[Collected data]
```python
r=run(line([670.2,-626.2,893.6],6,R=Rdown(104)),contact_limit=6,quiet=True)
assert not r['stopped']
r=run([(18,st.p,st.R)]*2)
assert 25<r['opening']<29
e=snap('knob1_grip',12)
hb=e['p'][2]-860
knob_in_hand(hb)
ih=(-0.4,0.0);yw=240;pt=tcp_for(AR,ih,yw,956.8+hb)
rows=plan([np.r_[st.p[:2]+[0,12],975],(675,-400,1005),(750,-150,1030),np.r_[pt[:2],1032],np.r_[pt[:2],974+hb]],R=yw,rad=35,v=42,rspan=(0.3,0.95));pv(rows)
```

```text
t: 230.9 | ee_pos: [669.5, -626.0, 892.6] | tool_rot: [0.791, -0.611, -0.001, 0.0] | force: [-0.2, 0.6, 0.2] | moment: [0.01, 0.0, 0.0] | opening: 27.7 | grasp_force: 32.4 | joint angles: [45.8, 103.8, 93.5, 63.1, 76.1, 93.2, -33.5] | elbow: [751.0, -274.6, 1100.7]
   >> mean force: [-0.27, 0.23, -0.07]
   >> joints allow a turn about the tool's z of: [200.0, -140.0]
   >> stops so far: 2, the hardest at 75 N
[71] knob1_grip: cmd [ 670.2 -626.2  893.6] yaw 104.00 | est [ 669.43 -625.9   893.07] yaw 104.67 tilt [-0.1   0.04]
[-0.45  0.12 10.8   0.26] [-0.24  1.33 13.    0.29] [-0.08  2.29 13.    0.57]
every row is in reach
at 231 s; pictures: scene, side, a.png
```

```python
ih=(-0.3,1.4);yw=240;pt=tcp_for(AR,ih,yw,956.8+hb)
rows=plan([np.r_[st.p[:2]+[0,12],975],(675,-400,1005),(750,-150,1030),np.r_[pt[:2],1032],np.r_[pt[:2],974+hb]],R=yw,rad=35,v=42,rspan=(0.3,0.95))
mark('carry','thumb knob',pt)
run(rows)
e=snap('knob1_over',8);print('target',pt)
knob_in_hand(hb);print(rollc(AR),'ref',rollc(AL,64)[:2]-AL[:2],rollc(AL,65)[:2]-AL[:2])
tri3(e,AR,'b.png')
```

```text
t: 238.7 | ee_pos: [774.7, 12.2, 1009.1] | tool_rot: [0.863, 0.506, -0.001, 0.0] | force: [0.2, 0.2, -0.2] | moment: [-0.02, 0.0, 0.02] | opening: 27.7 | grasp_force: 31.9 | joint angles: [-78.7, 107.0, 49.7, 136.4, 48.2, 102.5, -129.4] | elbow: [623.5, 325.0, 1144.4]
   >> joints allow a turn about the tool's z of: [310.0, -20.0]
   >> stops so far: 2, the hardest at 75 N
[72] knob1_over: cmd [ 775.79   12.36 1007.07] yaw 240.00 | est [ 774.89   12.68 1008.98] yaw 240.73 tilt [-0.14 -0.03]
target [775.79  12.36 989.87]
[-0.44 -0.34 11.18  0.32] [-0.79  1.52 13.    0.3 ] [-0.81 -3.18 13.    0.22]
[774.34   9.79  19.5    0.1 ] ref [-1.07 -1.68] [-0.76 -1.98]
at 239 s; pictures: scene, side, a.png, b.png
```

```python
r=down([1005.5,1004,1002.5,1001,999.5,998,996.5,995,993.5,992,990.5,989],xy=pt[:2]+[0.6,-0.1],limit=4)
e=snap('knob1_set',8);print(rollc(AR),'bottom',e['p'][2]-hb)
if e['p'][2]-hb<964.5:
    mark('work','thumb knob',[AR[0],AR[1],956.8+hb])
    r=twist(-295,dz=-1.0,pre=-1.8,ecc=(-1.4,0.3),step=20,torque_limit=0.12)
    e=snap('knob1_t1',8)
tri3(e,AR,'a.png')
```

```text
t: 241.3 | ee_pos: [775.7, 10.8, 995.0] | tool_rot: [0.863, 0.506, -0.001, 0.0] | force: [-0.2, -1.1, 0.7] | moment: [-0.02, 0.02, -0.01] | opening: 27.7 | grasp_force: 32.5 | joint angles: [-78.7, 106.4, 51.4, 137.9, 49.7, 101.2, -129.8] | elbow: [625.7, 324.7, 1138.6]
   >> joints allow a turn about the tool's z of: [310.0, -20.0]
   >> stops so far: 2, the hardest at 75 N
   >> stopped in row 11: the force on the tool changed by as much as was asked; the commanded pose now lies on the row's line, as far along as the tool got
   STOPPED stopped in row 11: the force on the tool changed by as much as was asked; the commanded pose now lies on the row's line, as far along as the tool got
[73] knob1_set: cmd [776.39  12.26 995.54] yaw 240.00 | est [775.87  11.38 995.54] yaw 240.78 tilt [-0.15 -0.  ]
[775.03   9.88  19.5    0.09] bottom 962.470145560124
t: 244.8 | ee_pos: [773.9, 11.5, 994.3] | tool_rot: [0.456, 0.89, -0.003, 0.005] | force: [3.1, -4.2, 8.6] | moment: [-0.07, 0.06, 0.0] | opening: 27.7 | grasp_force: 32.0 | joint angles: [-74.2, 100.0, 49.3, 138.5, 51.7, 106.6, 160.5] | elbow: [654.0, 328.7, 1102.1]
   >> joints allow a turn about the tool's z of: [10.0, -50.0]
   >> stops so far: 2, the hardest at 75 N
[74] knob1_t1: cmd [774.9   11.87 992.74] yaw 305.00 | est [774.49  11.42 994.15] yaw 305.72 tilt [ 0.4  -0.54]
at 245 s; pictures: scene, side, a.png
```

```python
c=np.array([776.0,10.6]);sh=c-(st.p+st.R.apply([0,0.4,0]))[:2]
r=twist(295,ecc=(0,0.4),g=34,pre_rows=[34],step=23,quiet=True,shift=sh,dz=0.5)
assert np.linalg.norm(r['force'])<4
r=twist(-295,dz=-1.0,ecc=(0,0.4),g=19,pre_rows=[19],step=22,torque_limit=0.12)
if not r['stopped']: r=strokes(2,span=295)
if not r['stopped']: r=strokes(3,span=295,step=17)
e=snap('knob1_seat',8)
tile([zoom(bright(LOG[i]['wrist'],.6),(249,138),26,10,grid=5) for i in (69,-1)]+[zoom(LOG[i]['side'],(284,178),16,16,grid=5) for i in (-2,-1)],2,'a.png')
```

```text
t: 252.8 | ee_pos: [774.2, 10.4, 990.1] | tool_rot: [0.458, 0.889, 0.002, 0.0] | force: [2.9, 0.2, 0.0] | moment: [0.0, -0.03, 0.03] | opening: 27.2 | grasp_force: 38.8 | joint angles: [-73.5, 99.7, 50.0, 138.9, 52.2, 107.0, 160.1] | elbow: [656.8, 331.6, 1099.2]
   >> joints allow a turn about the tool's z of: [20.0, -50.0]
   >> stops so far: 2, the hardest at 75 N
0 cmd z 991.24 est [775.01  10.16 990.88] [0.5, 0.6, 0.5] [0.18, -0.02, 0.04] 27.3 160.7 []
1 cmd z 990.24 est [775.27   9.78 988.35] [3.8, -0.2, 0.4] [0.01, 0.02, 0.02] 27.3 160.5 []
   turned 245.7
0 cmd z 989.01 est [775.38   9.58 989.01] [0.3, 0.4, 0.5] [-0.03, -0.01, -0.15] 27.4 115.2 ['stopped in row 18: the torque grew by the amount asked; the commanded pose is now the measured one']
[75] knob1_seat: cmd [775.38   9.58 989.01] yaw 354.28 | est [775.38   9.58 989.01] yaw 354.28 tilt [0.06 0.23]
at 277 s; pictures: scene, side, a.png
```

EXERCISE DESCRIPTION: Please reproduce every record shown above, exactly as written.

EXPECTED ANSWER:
```python
r=run(line([670.2,-626.2,893.6],6,R=Rdown(104)),contact_limit=6,quiet=True)
assert not r['stopped']
r=run([(18,st.p,st.R)]*2)
assert 25<r['opening']<29
e=snap('knob1_grip',12)
hb=e['p'][2]-860
knob_in_hand(hb)
ih=(-0.4,0.0);yw=240;pt=tcp_for(AR,ih,yw,956.8+hb)
rows=plan([np.r_[st.p[:2]+[0,12],975],(675,-400,1005),(750,-150,1030),np.r_[pt[:2],1032],np.r_[pt[:2],974+hb]],R=yw,rad=35,v=42,rspan=(0.3,0.95));pv(rows)
```

```text
t: 230.9 | ee_pos: [669.5, -626.0, 892.6] | tool_rot: [0.791, -0.611, -0.001, 0.0] | force: [-0.2, 0.6, 0.2] | moment: [0.01, 0.0, 0.0] | opening: 27.7 | grasp_force: 32.4 | joint angles: [45.8, 103.8, 93.5, 63.1, 76.1, 93.2, -33.5] | elbow: [751.0, -274.6, 1100.7]
   >> mean force: [-0.27, 0.23, -0.07]
   >> joints allow a turn about the tool's z of: [200.0, -140.0]
   >> stops so far: 2, the hardest at 75 N
[71] knob1_grip: cmd [ 670.2 -626.2  893.6] yaw 104.00 | est [ 669.43 -625.9   893.07] yaw 104.67 tilt [-0.1   0.04]
[-0.45  0.12 10.8   0.26] [-0.24  1.33 13.    0.29] [-0.08  2.29 13.    0.57]
every row is in reach
at 231 s; pictures: scene, side, a.png
```

```python
ih=(-0.3,1.4);yw=240;pt=tcp_for(AR,ih,yw,956.8+hb)
rows=plan([np.r_[st.p[:2]+[0,12],975],(675,-400,1005),(750,-150,1030),np.r_[pt[:2],1032],np.r_[pt[:2],974+hb]],R=yw,rad=35,v=42,rspan=(0.3,0.95))
mark('carry','thumb knob',pt)
run(rows)
e=snap('knob1_over',8);print('target',pt)
knob_in_hand(hb);print(rollc(AR),'ref',rollc(AL,64)[:2]-AL[:2],rollc(AL,65)[:2]-AL[:2])
tri3(e,AR,'b.png')
```

```text
t: 238.7 | ee_pos: [774.7, 12.2, 1009.1] | tool_rot: [0.863, 0.506, -0.001, 0.0] | force: [0.2, 0.2, -0.2] | moment: [-0.02, 0.0, 0.02] | opening: 27.7 | grasp_force: 31.9 | joint angles: [-78.7, 107.0, 49.7, 136.4, 48.2, 102.5, -129.4] | elbow: [623.5, 325.0, 1144.4]
   >> joints allow a turn about the tool's z of: [310.0, -20.0]
   >> stops so far: 2, the hardest at 75 N
[72] knob1_over: cmd [ 775.79   12.36 1007.07] yaw 240.00 | est [ 774.89   12.68 1008.98] yaw 240.73 tilt [-0.14 -0.03]
target [775.79  12.36 989.87]
[-0.44 -0.34 11.18  0.32] [-0.79  1.52 13.    0.3 ] [-0.81 -3.18 13.    0.22]
[774.34   9.79  19.5    0.1 ] ref [-1.07 -1.68] [-0.76 -1.98]
at 239 s; pictures: scene, side, a.png, b.png
```

```python
r=down([1005.5,1004,1002.5,1001,999.5,998,996.5,995,993.5,992,990.5,989],xy=pt[:2]+[0.6,-0.1],limit=4)
e=snap('knob1_set',8);print(rollc(AR),'bottom',e['p'][2]-hb)
if e['p'][2]-hb<964.5:
    mark('work','thumb knob',[AR[0],AR[1],956.8+hb])
    r=twist(-295,dz=-1.0,pre=-1.8,ecc=(-1.4,0.3),step=20,torque_limit=0.12)
    e=snap('knob1_t1',8)
tri3(e,AR,'a.png')
```

```text
t: 241.3 | ee_pos: [775.7, 10.8, 995.0] | tool_rot: [0.863, 0.506, -0.001, 0.0] | force: [-0.2, -1.1, 0.7] | moment: [-0.02, 0.02, -0.01] | opening: 27.7 | grasp_force: 32.5 | joint angles: [-78.7, 106.4, 51.4, 137.9, 49.7, 101.2, -129.8] | elbow: [625.7, 324.7, 1138.6]
   >> joints allow a turn about the tool's z of: [310.0, -20.0]
   >> stops so far: 2, the hardest at 75 N
   >> stopped in row 11: the force on the tool changed by as much as was asked; the commanded pose now lies on the row's line, as far along as the tool got
   STOPPED stopped in row 11: the force on the tool changed by as much as was asked; the commanded pose now lies on the row's line, as far along as the tool got
[73] knob1_set: cmd [776.39  12.26 995.54] yaw 240.00 | est [775.87  11.38 995.54] yaw 240.78 tilt [-0.15 -0.  ]
[775.03   9.88  19.5    0.09] bottom 962.470145560124
t: 244.8 | ee_pos: [773.9, 11.5, 994.3] | tool_rot: [0.456, 0.89, -0.003, 0.005] | force: [3.1, -4.2, 8.6] | moment: [-0.07, 0.06, 0.0] | opening: 27.7 | grasp_force: 32.0 | joint angles: [-74.2, 100.0, 49.3, 138.5, 51.7, 106.6, 160.5] | elbow: [654.0, 328.7, 1102.1]
   >> joints allow a turn about the tool's z of: [10.0, -50.0]
   >> stops so far: 2, the hardest at 75 N
[74] knob1_t1: cmd [774.9   11.87 992.74] yaw 305.00 | est [774.49  11.42 994.15] yaw 305.72 tilt [ 0.4  -0.54]
at 245 s; pictures: scene, side, a.png
```

```python
c=np.array([776.0,10.6]);sh=c-(st.p+st.R.apply([0,0.4,0]))[:2]
r=twist(295,ecc=(0,0.4),g=34,pre_rows=[34],step=23,quiet=True,shift=sh,dz=0.5)
assert np.linalg.norm(r['force'])<4
r=twist(-295,dz=-1.0,ecc=(0,0.4),g=19,pre_rows=[19],step=22,torque_limit=0.12)
if not r['stopped']: r=strokes(2,span=295)
if not r['stopped']: r=strokes(3,span=295,step=17)
e=snap('knob1_seat',8)
tile([zoom(bright(LOG[i]['wrist'],.6),(249,138),26,10,grid=5) for i in (69,-1)]+[zoom(LOG[i]['side'],(284,178),16,16,grid=5) for i in (-2,-1)],2,'a.png')
```

```text
t: 252.8 | ee_pos: [774.2, 10.4, 990.1] | tool_rot: [0.458, 0.889, 0.002, 0.0] | force: [2.9, 0.2, 0.0] | moment: [0.0, -0.03, 0.03] | opening: 27.2 | grasp_force: 38.8 | joint angles: [-73.5, 99.7, 50.0, 138.9, 52.2, 107.0, 160.1] | elbow: [656.8, 331.6, 1099.2]
   >> joints allow a turn about the tool's z of: [20.0, -50.0]
   >> stops so far: 2, the hardest at 75 N
0 cmd z 991.24 est [775.01  10.16 990.88] [0.5, 0.6, 0.5] [0.18, -0.02, 0.04] 27.3 160.7 []
1 cmd z 990.24 est [775.27   9.78 988.35] [3.8, -0.2, 0.4] [0.01, 0.02, 0.02] 27.3 160.5 []
   turned 245.7
0 cmd z 989.01 est [775.38   9.58 989.01] [0.3, 0.4, 0.5] [-0.03, -0.01, -0.15] 27.4 115.2 ['stopped in row 18: the torque grew by the amount asked; the commanded pose is now the measured one']
[75] knob1_seat: cmd [775.38   9.58 989.01] yaw 354.28 | est [775.38   9.58 989.01] yaw 354.28 tilt [0.06 0.23]
at 277 s; pictures: scene, side, a.png
```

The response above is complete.